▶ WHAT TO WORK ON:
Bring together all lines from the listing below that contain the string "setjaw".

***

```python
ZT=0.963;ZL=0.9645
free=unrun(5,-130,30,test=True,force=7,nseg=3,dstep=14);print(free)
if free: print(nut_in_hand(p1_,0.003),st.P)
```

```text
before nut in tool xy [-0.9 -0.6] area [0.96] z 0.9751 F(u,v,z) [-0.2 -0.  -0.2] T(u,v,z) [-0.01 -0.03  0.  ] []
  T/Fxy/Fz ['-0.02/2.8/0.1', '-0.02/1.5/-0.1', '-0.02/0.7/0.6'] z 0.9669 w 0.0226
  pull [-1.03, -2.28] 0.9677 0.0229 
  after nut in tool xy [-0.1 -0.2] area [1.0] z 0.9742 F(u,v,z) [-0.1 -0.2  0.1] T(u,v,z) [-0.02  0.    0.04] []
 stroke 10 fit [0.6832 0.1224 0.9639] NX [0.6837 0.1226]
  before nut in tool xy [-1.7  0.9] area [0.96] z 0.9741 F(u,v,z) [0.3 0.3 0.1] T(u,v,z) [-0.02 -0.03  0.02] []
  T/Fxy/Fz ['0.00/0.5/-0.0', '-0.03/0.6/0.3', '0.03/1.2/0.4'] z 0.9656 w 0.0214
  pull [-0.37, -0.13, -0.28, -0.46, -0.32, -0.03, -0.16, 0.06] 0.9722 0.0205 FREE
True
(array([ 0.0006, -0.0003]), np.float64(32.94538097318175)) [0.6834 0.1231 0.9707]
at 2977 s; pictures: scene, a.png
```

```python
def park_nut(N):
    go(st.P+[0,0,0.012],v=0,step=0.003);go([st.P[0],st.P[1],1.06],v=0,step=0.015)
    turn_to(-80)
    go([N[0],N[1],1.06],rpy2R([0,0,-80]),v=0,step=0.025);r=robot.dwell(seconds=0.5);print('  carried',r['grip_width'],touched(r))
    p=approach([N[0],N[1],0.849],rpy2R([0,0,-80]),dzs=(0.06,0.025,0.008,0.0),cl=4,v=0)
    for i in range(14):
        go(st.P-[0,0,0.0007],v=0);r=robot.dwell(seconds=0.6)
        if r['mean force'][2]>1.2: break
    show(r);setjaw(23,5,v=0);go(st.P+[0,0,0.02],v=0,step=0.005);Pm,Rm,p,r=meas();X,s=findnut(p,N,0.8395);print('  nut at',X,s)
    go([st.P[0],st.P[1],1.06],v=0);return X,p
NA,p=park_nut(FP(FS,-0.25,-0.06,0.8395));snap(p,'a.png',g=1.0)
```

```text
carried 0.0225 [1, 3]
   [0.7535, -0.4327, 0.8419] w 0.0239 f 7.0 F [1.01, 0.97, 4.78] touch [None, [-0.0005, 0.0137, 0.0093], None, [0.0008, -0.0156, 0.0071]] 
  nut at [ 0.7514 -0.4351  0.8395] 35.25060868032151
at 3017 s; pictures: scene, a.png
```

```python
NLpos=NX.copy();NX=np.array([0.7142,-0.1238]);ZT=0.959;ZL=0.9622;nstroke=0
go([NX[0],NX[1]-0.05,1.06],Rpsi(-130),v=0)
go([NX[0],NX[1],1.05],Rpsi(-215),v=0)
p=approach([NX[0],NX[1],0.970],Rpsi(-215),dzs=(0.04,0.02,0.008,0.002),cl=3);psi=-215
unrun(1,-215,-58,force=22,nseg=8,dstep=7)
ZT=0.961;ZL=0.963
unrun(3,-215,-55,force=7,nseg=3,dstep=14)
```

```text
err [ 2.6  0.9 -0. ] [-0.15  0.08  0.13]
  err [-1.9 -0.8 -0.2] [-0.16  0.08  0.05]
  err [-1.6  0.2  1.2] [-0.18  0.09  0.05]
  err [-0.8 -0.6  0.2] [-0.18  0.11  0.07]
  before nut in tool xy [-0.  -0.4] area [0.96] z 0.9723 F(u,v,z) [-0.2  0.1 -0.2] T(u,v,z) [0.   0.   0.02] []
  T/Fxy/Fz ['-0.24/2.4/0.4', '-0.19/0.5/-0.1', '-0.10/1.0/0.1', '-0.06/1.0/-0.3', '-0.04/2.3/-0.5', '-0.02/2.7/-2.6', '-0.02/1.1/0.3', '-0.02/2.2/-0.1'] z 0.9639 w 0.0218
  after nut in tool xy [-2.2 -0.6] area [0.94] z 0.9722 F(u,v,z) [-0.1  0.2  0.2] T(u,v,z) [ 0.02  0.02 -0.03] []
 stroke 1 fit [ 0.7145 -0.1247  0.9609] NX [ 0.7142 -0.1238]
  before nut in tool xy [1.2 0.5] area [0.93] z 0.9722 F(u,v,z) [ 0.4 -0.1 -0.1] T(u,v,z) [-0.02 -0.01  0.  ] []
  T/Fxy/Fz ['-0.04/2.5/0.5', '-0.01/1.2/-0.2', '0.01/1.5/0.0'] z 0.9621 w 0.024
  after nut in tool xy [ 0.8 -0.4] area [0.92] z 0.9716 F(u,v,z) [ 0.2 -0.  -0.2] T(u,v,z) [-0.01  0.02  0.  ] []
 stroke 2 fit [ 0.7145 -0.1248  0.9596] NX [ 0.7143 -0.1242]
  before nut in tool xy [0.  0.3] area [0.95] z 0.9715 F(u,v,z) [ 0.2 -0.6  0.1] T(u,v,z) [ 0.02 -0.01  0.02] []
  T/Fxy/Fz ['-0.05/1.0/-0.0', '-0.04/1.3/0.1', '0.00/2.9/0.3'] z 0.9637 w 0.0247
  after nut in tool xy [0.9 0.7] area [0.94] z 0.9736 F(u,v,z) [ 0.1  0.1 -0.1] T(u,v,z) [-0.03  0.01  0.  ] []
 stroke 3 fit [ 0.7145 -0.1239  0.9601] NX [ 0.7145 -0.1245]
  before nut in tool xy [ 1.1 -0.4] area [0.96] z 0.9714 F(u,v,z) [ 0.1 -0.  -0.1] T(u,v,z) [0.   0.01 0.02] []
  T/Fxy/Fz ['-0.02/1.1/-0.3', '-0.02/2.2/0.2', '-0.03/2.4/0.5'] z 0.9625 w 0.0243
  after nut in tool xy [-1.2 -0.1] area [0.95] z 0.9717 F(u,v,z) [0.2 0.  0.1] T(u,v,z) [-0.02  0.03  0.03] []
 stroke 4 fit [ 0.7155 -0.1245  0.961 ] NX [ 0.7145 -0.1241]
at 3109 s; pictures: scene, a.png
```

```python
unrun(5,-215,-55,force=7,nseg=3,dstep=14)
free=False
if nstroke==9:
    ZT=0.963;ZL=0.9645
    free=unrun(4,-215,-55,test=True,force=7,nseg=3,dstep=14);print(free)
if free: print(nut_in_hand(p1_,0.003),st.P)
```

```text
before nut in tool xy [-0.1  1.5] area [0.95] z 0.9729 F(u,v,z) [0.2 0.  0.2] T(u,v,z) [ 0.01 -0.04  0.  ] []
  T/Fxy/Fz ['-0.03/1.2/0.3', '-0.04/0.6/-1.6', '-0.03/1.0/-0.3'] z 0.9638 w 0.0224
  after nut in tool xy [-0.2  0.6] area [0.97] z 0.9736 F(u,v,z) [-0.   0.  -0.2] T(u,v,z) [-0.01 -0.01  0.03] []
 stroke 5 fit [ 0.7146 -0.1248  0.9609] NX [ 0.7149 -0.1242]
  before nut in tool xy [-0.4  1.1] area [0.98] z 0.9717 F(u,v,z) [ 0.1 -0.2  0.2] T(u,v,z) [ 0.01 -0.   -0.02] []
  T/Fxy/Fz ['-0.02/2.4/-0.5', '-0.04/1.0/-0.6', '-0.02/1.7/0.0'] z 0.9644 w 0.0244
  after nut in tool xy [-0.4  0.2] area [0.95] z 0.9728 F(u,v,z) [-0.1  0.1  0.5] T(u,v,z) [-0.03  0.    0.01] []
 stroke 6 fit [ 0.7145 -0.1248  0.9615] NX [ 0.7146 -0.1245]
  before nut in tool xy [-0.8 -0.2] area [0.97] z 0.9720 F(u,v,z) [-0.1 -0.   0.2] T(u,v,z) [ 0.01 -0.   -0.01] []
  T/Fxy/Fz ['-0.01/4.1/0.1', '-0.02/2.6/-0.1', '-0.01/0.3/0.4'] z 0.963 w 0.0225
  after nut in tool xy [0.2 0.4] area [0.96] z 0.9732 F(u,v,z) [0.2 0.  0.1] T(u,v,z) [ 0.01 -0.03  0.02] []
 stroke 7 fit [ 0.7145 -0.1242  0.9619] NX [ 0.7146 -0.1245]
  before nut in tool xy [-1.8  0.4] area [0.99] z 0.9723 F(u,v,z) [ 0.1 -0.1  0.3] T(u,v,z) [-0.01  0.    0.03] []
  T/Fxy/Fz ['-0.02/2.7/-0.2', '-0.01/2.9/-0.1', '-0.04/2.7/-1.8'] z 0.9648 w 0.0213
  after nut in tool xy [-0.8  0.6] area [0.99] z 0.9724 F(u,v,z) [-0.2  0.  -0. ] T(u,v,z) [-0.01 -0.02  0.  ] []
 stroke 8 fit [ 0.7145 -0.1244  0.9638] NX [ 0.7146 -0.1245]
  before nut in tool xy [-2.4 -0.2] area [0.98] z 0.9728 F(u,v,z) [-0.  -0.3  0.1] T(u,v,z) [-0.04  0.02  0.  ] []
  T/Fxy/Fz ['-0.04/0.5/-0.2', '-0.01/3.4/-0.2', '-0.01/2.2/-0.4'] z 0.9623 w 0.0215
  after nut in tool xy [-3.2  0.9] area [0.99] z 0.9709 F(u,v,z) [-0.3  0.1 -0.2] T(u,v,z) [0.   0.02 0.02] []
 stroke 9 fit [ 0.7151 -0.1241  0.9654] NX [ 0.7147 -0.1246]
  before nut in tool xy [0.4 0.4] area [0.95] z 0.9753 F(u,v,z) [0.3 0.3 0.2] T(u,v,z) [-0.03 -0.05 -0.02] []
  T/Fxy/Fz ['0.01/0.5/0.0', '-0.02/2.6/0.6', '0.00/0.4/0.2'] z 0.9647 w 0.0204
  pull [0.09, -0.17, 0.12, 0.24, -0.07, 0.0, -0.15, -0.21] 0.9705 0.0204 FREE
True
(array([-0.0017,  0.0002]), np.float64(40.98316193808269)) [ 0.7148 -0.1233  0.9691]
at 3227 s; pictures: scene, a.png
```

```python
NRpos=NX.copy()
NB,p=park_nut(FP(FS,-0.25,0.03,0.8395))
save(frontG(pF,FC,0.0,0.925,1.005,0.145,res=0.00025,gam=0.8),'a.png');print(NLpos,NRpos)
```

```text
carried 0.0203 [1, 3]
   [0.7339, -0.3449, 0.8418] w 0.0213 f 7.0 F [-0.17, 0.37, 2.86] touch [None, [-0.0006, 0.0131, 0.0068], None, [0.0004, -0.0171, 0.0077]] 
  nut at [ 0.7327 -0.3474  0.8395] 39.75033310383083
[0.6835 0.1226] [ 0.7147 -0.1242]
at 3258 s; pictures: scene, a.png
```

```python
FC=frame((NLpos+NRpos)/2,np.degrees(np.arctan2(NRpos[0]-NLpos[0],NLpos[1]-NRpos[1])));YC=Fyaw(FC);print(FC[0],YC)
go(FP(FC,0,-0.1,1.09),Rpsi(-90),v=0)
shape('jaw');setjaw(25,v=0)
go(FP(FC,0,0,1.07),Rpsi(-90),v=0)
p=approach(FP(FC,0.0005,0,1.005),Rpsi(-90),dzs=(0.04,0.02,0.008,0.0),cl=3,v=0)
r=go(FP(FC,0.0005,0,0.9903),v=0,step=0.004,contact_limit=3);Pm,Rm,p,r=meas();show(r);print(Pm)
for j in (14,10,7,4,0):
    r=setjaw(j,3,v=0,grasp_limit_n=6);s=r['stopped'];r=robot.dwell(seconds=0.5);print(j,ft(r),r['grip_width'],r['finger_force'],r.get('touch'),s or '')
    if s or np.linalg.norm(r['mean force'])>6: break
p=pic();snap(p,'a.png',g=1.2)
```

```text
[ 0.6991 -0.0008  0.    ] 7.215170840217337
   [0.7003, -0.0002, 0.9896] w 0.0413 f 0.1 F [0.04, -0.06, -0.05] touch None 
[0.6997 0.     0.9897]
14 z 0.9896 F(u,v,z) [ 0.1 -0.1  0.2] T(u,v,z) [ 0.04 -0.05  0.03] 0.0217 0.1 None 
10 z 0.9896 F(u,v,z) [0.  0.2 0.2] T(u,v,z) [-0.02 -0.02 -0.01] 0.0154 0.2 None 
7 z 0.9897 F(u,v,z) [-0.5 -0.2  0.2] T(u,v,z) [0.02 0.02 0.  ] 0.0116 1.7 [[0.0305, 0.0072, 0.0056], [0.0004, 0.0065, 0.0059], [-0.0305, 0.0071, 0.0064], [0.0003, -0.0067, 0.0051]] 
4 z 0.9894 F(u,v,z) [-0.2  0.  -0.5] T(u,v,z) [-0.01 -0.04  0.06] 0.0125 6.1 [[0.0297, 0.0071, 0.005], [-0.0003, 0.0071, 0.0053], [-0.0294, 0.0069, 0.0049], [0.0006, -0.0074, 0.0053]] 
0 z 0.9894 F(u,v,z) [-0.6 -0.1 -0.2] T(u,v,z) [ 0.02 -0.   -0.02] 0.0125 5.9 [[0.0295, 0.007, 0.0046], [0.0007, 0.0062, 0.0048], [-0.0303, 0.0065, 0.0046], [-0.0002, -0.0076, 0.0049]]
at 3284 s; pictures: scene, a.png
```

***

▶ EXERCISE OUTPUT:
    show(r);setjaw(23,5,v=0);go(st.P+[0,0,0.02],v=0,step=0.005);Pm,Rm,p,r=meas();X,s=findnut(p,N,0.8395);print('  nut at',X,s)
shape('jaw');setjaw(25,v=0)
    r=setjaw(j,3,v=0,grasp_limit_n=6);s=r['stopped'];r=robot.dwell(seconds=0.5);print(j,ft(r),r['grip_width'],r['finger_force'],r.get('touch'),s or '')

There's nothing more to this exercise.